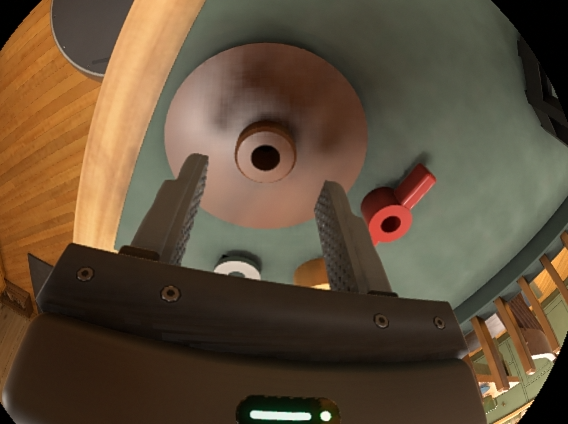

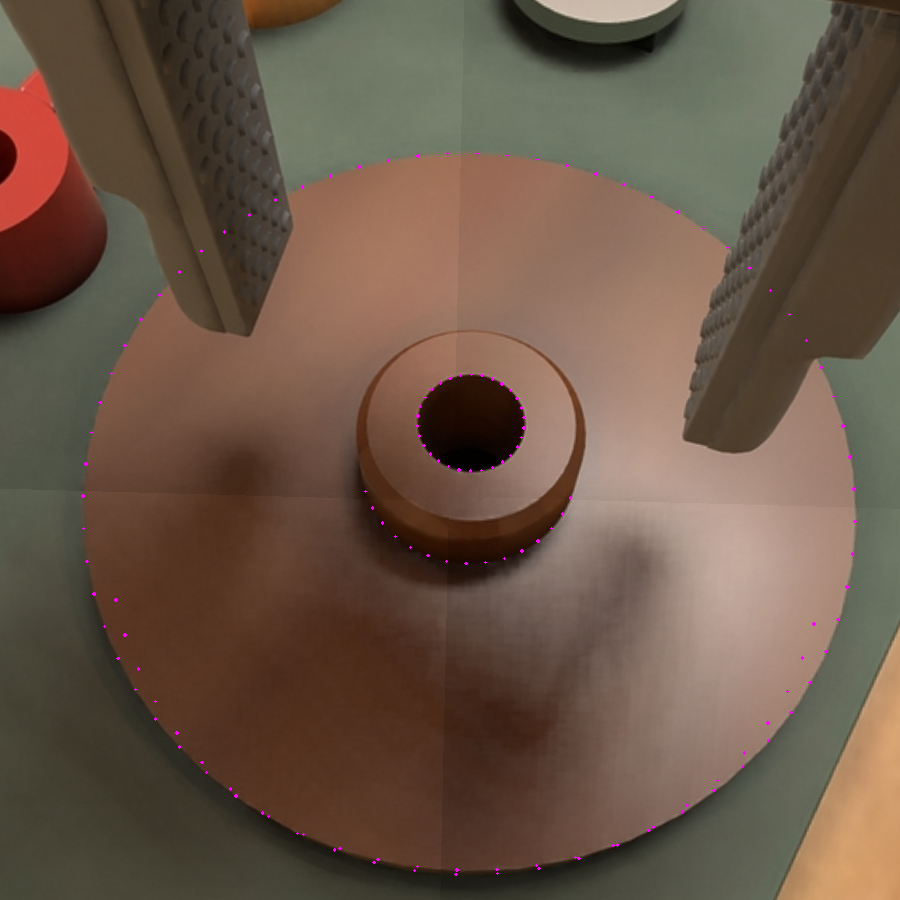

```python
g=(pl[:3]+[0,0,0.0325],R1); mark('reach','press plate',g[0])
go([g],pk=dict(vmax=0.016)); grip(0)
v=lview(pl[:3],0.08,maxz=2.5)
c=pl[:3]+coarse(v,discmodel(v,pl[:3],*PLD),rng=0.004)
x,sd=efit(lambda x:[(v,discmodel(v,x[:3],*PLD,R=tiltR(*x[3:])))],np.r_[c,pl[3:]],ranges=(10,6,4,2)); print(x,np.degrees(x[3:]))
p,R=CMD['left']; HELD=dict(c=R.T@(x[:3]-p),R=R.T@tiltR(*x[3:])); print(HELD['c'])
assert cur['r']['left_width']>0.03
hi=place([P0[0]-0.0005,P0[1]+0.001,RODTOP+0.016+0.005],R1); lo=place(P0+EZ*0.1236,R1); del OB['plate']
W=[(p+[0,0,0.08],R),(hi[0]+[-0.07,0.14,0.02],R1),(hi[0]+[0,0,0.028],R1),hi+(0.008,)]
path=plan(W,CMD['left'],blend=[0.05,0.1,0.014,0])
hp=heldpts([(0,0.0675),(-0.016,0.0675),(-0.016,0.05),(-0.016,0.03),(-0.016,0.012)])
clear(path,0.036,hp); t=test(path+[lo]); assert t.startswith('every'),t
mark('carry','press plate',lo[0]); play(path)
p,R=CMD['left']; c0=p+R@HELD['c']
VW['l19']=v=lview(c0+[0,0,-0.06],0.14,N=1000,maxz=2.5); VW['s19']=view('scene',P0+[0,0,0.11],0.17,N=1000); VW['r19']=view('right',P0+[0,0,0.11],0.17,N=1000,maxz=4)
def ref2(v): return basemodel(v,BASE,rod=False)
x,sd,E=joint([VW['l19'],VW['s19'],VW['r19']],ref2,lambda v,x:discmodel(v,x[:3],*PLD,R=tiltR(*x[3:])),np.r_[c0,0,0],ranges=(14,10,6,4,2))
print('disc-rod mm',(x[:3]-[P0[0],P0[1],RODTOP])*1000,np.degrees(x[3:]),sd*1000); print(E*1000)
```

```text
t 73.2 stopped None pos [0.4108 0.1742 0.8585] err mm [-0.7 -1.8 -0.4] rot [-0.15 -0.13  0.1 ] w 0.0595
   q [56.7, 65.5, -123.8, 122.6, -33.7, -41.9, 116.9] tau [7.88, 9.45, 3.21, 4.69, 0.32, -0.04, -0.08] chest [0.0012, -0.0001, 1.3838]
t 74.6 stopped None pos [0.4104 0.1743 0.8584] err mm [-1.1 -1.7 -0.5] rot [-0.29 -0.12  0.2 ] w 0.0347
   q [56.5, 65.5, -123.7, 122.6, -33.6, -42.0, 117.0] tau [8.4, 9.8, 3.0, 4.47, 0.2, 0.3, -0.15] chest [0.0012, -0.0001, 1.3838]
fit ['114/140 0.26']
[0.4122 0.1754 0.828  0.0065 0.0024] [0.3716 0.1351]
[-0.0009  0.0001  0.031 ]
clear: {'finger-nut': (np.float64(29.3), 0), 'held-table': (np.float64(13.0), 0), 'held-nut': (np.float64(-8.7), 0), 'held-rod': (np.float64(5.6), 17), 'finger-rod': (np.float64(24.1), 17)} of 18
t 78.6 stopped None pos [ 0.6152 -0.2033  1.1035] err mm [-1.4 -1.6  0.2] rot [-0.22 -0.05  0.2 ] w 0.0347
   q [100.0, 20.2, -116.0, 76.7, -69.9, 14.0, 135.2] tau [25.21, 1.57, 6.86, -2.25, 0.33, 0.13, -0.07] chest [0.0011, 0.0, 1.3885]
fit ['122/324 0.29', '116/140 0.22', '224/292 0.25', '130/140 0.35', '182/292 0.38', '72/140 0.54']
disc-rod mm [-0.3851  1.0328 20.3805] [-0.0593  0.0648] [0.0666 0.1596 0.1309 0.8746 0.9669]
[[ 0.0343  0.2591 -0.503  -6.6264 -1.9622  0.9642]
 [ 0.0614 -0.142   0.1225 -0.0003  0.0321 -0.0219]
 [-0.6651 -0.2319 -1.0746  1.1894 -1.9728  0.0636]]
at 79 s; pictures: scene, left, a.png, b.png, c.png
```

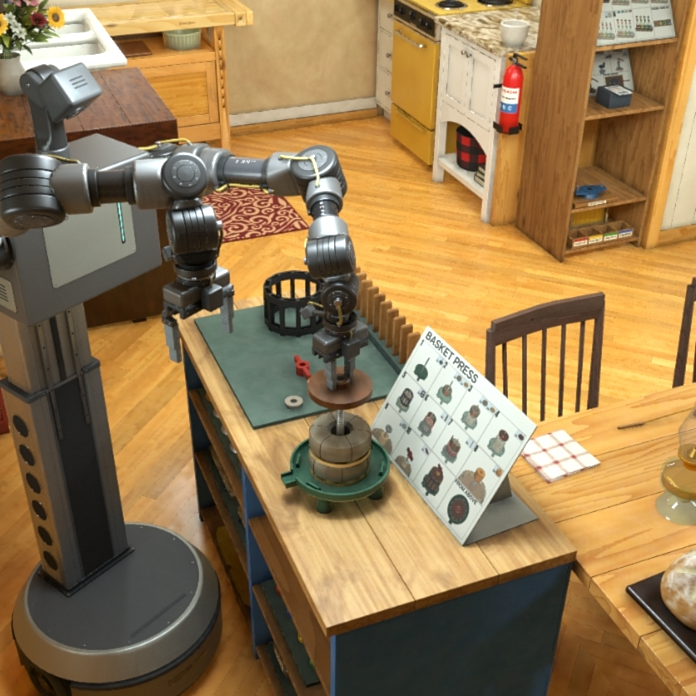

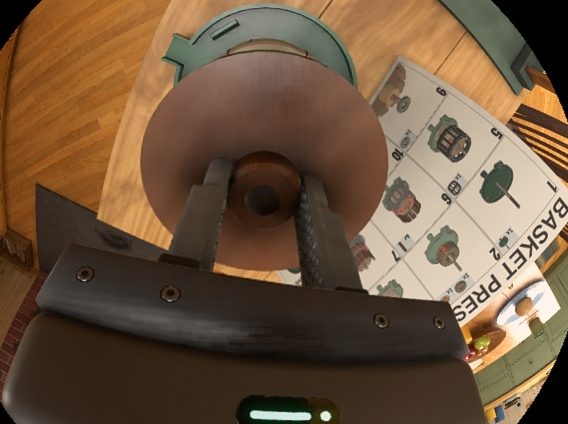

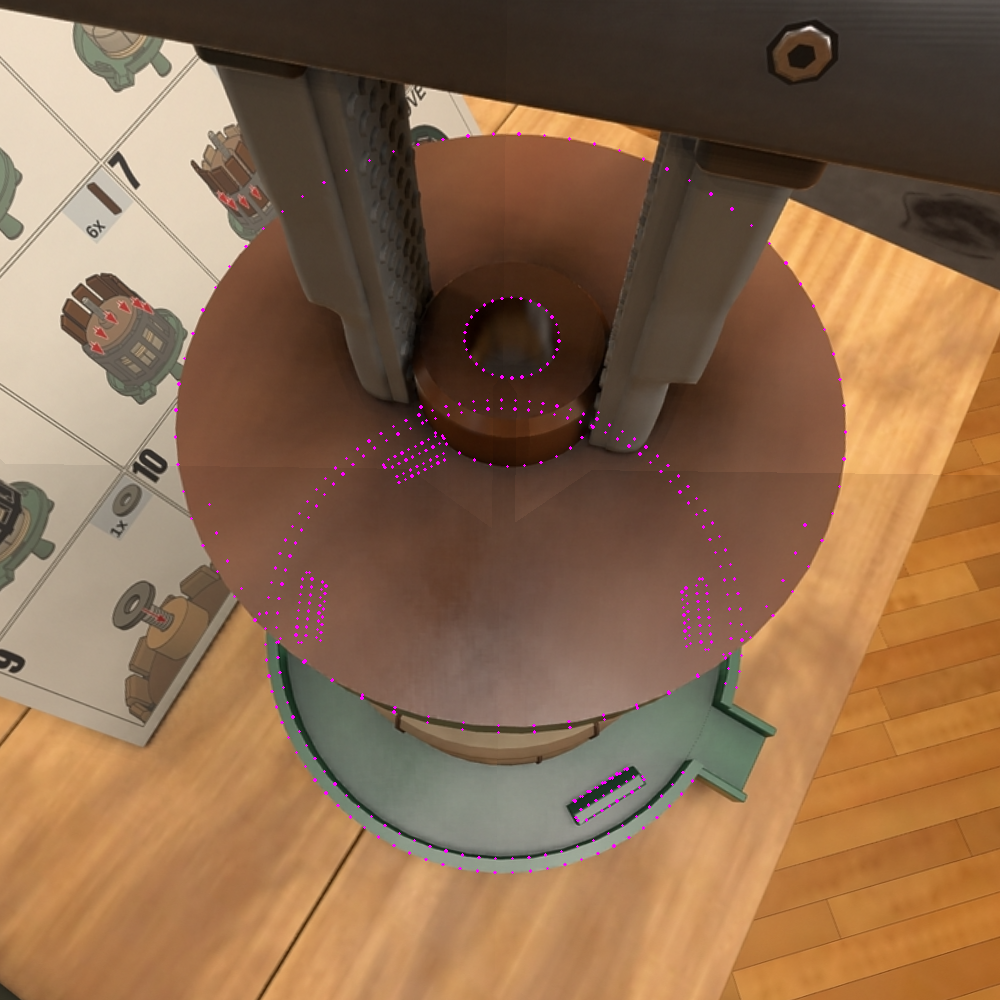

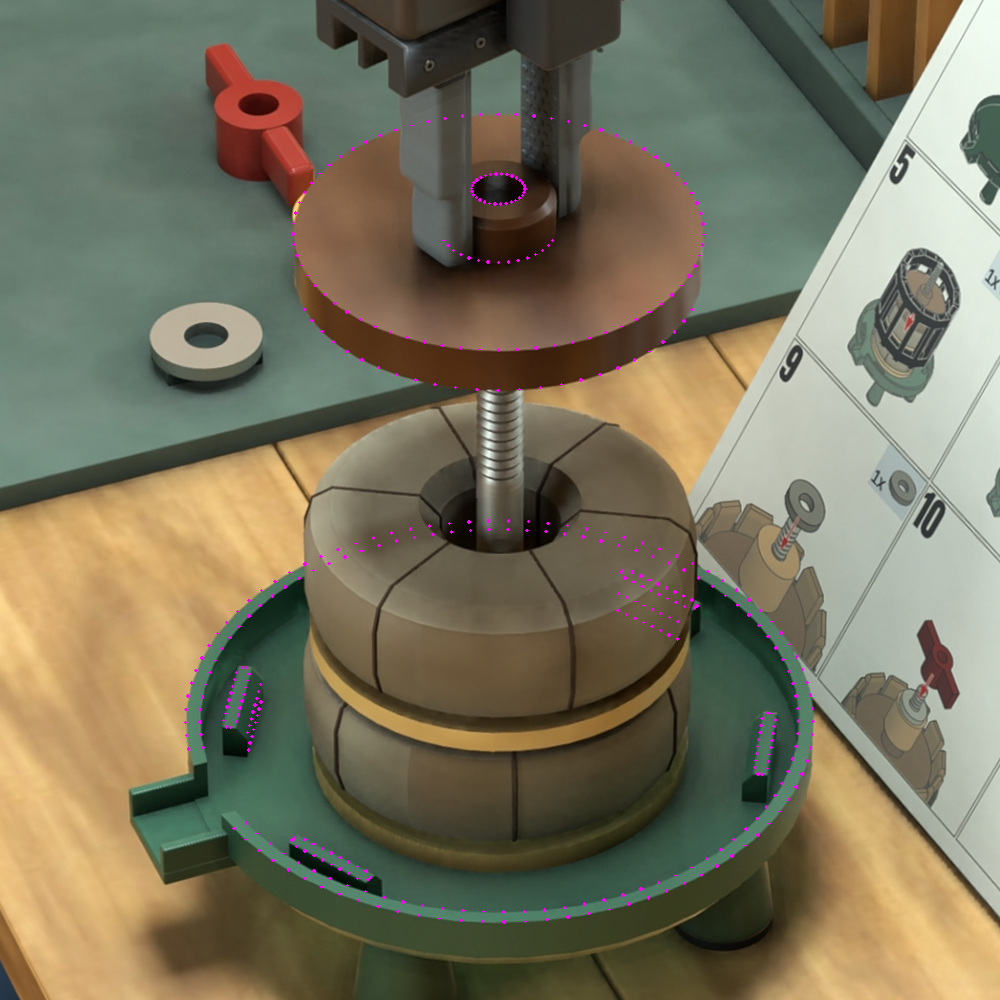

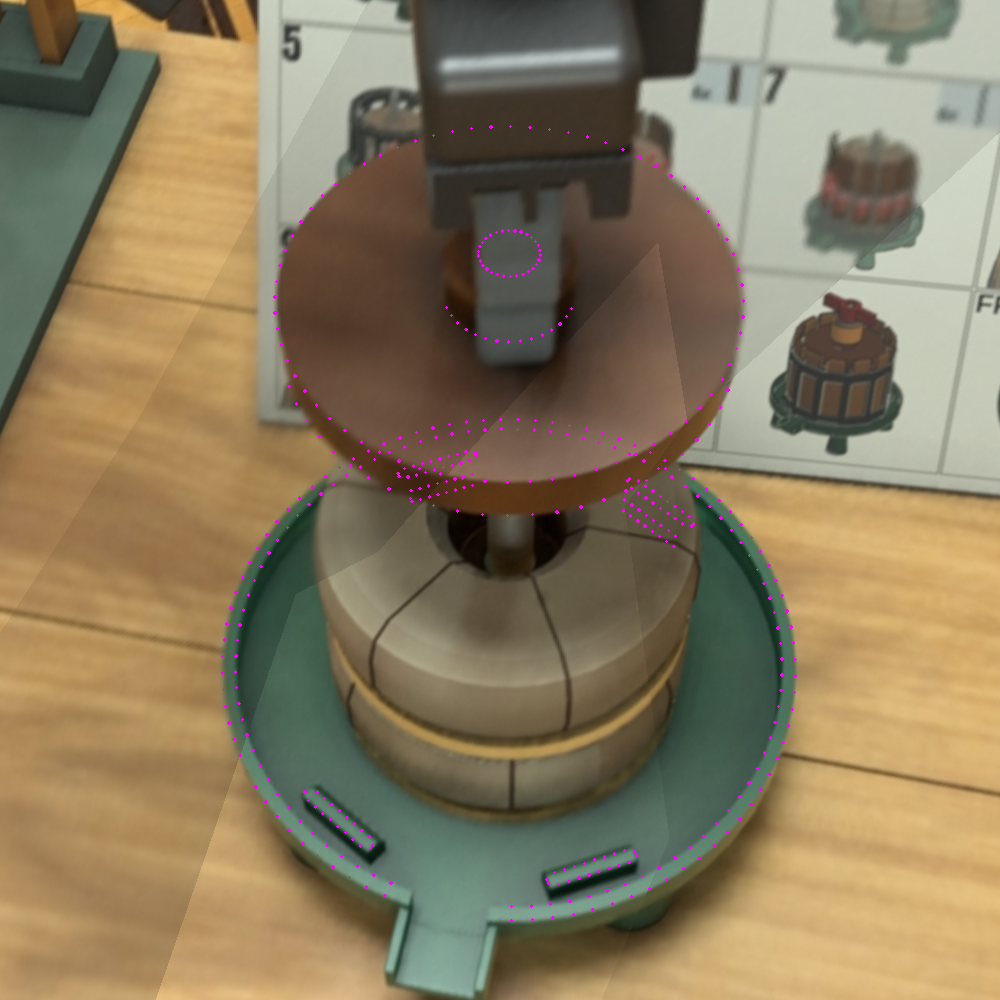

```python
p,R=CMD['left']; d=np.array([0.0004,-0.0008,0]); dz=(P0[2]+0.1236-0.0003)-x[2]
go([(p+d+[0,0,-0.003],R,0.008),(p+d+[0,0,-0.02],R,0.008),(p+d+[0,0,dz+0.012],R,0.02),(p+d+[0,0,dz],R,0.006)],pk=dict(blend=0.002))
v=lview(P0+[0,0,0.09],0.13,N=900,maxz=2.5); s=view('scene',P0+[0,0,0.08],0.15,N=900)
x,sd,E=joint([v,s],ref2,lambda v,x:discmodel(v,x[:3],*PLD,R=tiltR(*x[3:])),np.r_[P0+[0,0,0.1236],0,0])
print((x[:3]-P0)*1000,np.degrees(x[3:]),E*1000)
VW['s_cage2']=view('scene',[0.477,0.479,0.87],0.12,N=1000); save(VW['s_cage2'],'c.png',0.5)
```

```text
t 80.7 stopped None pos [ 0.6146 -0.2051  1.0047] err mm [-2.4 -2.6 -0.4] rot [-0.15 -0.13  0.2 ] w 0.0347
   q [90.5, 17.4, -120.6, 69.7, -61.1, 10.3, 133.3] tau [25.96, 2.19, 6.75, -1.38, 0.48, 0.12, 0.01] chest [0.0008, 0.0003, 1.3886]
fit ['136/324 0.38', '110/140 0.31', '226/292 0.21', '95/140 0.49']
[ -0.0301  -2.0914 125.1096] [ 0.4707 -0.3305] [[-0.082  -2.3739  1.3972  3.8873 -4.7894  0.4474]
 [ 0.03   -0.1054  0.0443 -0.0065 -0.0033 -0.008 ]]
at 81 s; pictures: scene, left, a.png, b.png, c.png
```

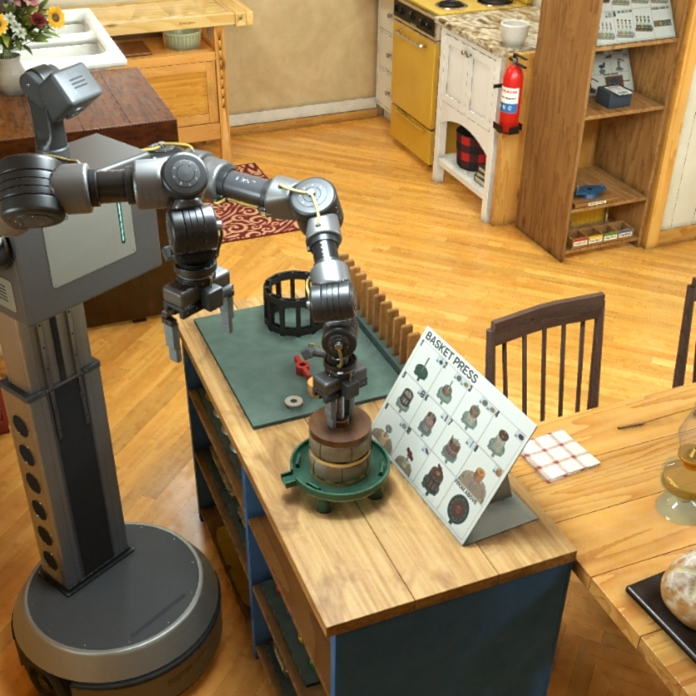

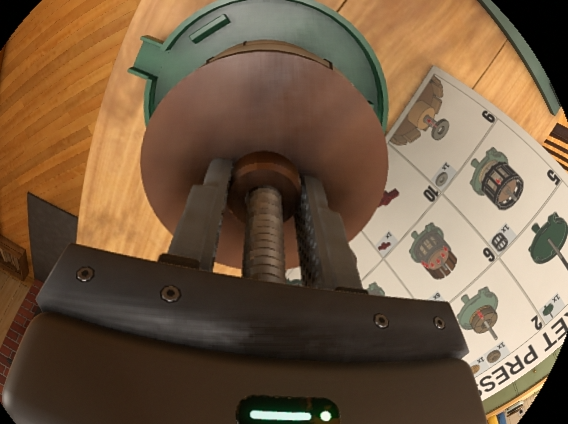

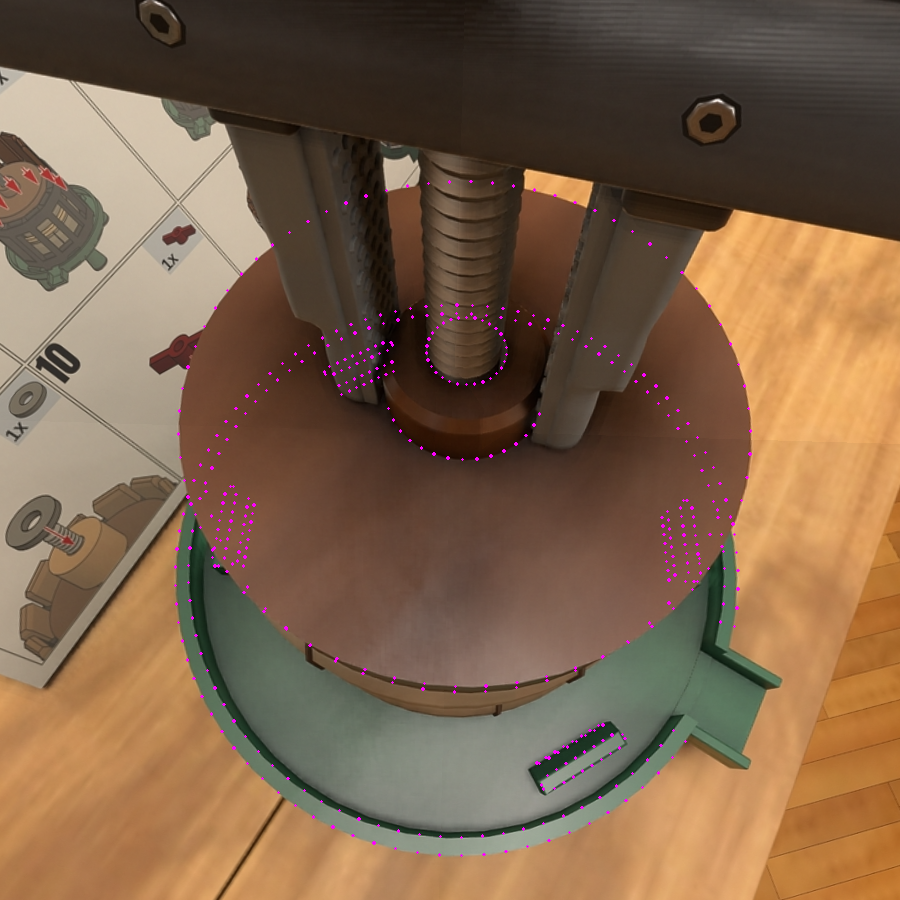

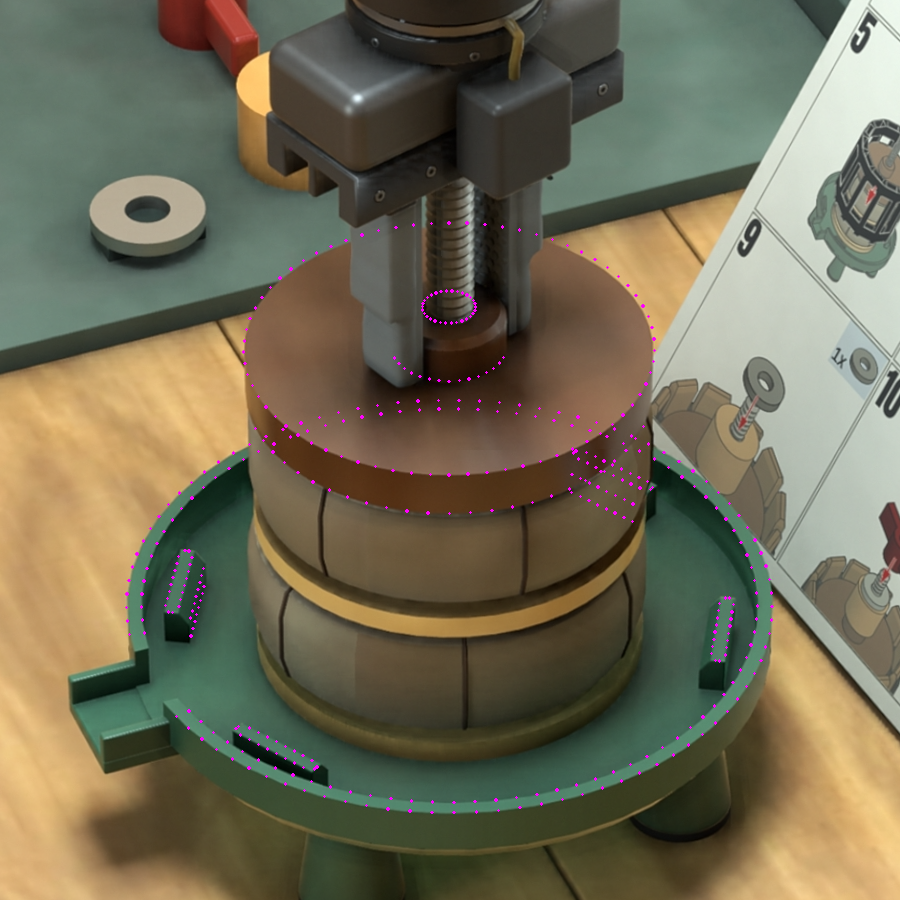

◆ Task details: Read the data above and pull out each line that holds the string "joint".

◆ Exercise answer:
x,sd,E=joint([VW['l19'],VW['s19'],VW['r19']],ref2,lambda v,x:discmodel(v,x[:3],*PLD,R=tiltR(*x[3:])),np.r_[c0,0,0],ranges=(14,10,6,4,2))
x,sd,E=joint([v,s],ref2,lambda v,x:discmodel(v,x[:3],*PLD,R=tiltR(*x[3:])),np.r_[P0+[0,0,0.1236],0,0])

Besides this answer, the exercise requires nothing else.